Requisição de exame de cadáver
Documento do IML/SP, solicitado pelo DOPS, em 14/06/72. Apresenta a letra "T" manuscrita, indicando tratar-se de pessoa considerada terrorista. Indica que Iuri Xavier Pereira faleceu em tiroteio travado com órgãos de segurança.

Ofício
Documento do II Exército a vários órgãos da repressão comunicando envio de cópias das fichas dactiloscópicas de Ana Maria Nacinovic Correa, Yuri Xavier Pereira e Marcos Nonato da Fonseca.

Ofício
Documento da Delegacia Especializada de Ordem Política de São Paulo, para o II Exército, em 22/06/72. Encaminha as certidões de óbito de Ana Maria Nacinovic Correa, Iuri Xavier Pereira e Marcos Nonato Fonseca. Possui o carimbo do arquivo do DOPS.

Ofício
Documento da Auditoria do Exército do Poder Judiciário ao DOPS, de 22/06/72, solicitando os atestados de óbito de Ana Maria Nacinovic Corrêa, José Milton Barbosa e Yuri Xavier Pereira.

Ofício
Informação do Serviço de Informações do DOPS/SP, de 13/08/73, comunicando envio de panfleto distribuído aos moradores e comerciantes da Av. Santo Amaro, na cidade de São Paulo, sobre o jovem Luiz José da Cunha. Traz em anexo cópia do panfleto contando que Luís José da Cunha falecera em tiroteio com a polícia e que nos jornais ele apareceu como perigoso subversivo, acusado da morte de um comerciante.

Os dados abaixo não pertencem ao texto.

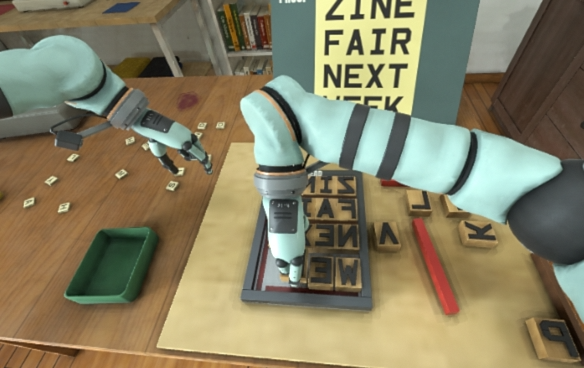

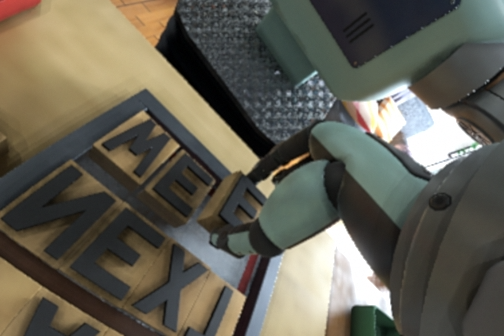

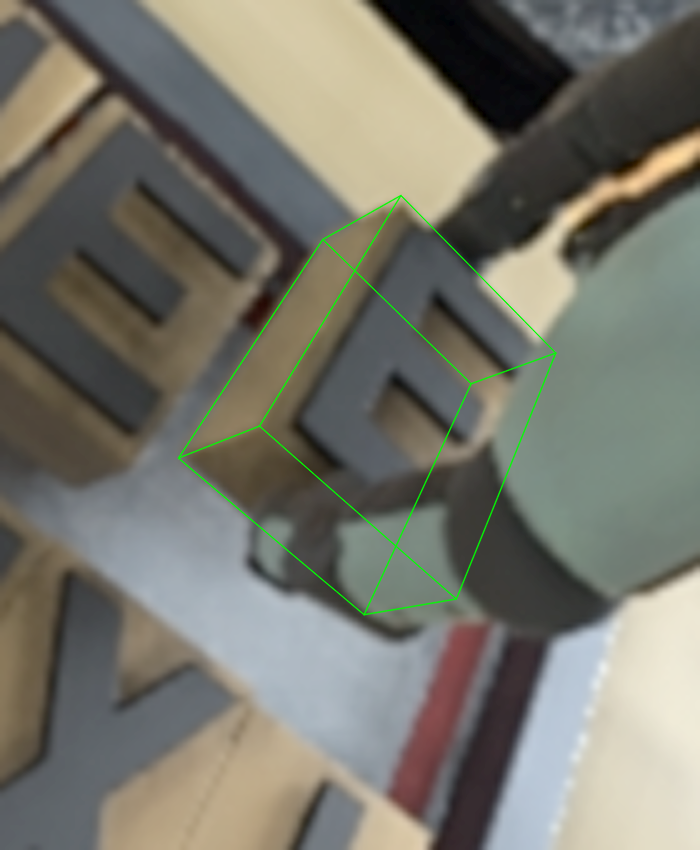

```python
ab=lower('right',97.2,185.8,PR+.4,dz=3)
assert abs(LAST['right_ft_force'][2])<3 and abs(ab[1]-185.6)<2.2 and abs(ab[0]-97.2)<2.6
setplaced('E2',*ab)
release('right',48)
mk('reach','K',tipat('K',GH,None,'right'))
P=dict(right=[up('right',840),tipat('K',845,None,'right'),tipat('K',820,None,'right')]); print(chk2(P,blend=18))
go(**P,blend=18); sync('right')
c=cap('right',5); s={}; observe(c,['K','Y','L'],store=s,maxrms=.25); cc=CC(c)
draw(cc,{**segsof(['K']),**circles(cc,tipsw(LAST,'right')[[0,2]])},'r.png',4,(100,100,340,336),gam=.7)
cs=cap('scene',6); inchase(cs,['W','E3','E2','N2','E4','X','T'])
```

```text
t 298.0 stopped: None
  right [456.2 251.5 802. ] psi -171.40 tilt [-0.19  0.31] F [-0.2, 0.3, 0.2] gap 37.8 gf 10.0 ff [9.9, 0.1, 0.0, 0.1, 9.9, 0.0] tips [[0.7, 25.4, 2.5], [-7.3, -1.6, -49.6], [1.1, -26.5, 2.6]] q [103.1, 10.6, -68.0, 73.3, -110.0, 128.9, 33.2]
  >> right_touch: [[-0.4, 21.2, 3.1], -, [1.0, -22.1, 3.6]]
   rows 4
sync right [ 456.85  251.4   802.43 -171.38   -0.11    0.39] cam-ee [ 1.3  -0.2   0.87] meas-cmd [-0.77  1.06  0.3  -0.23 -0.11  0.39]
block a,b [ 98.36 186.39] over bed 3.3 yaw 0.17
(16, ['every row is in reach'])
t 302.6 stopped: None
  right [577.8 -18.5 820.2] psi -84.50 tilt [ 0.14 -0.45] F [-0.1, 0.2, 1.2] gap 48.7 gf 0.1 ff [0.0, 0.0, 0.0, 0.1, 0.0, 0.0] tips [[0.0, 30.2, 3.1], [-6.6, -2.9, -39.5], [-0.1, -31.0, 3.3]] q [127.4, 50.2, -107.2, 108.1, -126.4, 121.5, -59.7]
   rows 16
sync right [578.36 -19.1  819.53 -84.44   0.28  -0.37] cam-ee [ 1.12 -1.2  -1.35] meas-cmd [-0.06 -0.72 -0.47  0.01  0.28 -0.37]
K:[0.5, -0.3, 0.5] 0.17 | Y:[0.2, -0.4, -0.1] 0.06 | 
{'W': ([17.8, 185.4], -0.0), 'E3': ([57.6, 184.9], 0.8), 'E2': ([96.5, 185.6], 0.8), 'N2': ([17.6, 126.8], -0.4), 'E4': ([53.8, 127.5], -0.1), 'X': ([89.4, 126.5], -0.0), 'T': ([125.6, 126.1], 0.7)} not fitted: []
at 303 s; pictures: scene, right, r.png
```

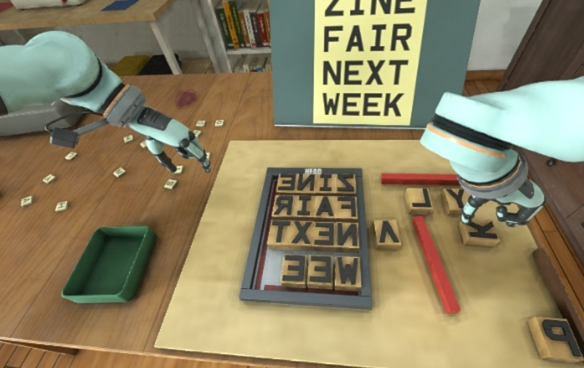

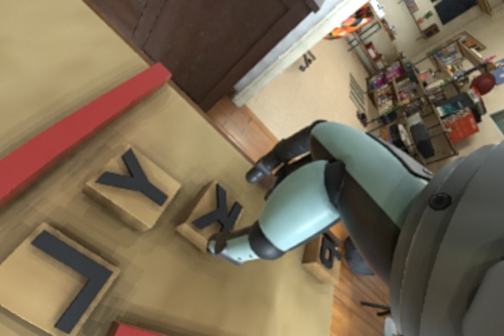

O panfleto revela que o tal comerciante era um informante que ocasionou a morte de outros jovens como Iuri Xavier Pereira, Ana Maria Nacinovic, Arnaldo Cardoso Rocha, Francisco Seiko Okama, Manoel Penteado (Francisco Emanoel Penteado) e Ronaldo Mouth Queiroz.

Ofício
Documento do Delegado do DOPS/RJ para o Diretor do DOPS/SP, de 13/07/72. Acusando o recebimento das cópias de certidões de óbito de Ana Maria Nacinovic e de Iuri Xavier e reiterando a solicitação do envio da certidão de óbito de Marcos Nonato da Fonseca, pois a cópia enviada junto com as outras estava ilegível.

Depoimento
Documento manuscrito pela mãe de Ana Maria. Descreve sua infância e adolescência, apontando sua morte, na Moóca, metralhada, em 14/06/72, com 25 anos de idade. Cita que, com ela morreram Marcos Nonato da Fonseca e Iuri Xavier Pereira.

Parte de livro
Teles, Janaína (org.). Mortos e desaparecidos políticos: reparação ou impunidade? São Paulo: Humanitas - FFLCH/USP, 2000. p.172-176. Lista de nomes dos presos políticos cujas famílias receberam indenização do governo por este ter assumido a responsabilidade pela morte ou desaparecimento dos mesmos.

Carta
Carta de Criméia Almeida para Comissão Especial da Lei 9.140/95 de reconhecimento dos mortos e desaparecidos de 23/04/97. Traz o depoimento de Ernestina, mãe da garota que foi ferida no tiroteio que matou Iuri Xavier Pereira, Ana Maria Nacinovic Correa e Marcos Nonato da Fonseca. Consta que a garota, na época com três anos de idade, e sua avó estavam voltando para casa a pé e viram quatro jovens que se encaminhavam para um carro. A polícia, que já havia cercado toda a área, iniciou tiroteio que matou três deles (Iuri, Ana Maria e Marcos), feriu a garotinha na perna e também um outro pedestre. Os policiais logo foram embora, talvez atrás do jovem que fugiu e logo chegou uma ambulância e um carro do IML que levou os cadáveres.

Carta
Carta de Iara Xavier Pereira à Comissão Especial Lei 9.140/95, em 23/04/97. Consta que ainda se está tentando obter informações sobre as mortes de Iuri Xavier Pereira, Ana Maria Nacinovic Corrêa e Marcos Nonato Fonseca e continuam reivindicando ao governo o esclarecimento das circunstâncias da morte e a localização e entrega dos despojos dos mortos e desaparecidos.

Cartaz
Documento intitulado "Bandidos terroristas procurados pelos órgãos de Segurança Nacional", exibindo várias fotos seguidas de nome, codinome e organização de cada pessoa. Possui carimbo do DOPS.